The biggest issue I find with "The City" is tone. The show would deal with such compelling, dramatic ideas but in the most salacious way possible. Azure C.'s revelation being splashed on the page of the newspapers. Jocelyn Brown surviving incest at the hands of her father and living a dual life as a lawyer and prostitute. 

 

I didn't enjoy those early episodes of "The City" that appeared on YouTube last spring. They had little energy and the one story that I felt had a bit of energy (Steffi / Tony) was never going to last given Heinle started on the show with two months left on her contract. I definitely felt the primetime influences. I think the first Friday cliffhanger was Kayla firing a shot in Angie's clinic which seemed like a rejected story idea from "New York Undercover." Currently, I'm making my way through "General Hospital" episodes in 1995. I can't help but wonder if the Soleito family was influenced at all by the Cerullos. The large Italian family living in the City. 

 

I don't think the found family was the issue. If the characters were more developed, it would have worked. The truth is almost everything from "The City" was based in the work of Brown and Essensten on "Loving" with little of anything from before their period which made sense given what the intention of the network was. I also think most of the pre-B & E characters who were brought to "The City" were bizarre choices.

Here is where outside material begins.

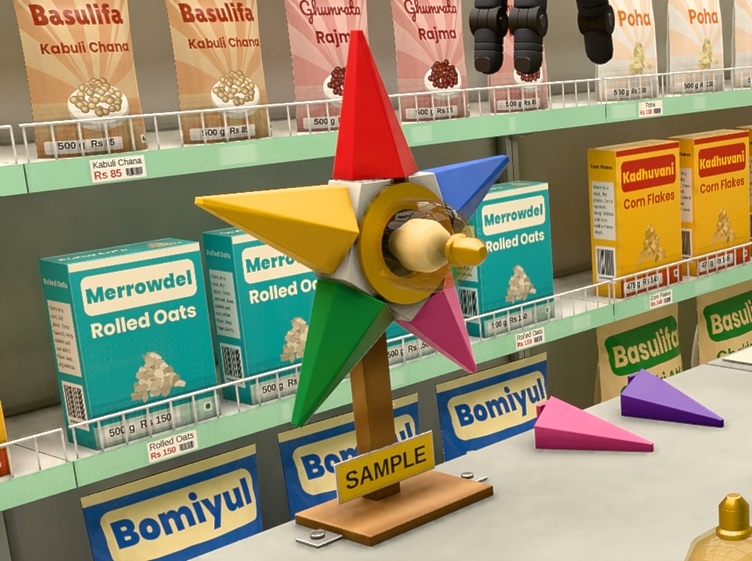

Catherine Hickland's Tess is such a harsh character as written by B & E. The character's backstory was incredibly clunky (the whole Dante Partou mess). And while I get the idea of the cowboy in the City, Buck just seems like a character with limited story potential. What story did Tess and Buck have on the City? Just the cancer stoyline right?

 

Also, it's very weird that the show did nothing with Frankie beyond that brief exploration of his roots with Monti Sharp's film student character. I have to wonder if they didn't dump Frankie to keep Angie appearing as a younger mature lead given that she was now mother to a college student and exploring fertility issues. "Days of our Lives" has this trouble all the time with their super couples having kids decades apart and thanks to SORAS there being a ridiculous age gap. 

 

Final random comment, but it's interesting that Noelle Beck ended up appearing on "Central Park West" while "The City" was airing given that they were both attempting similar things at different times of the day.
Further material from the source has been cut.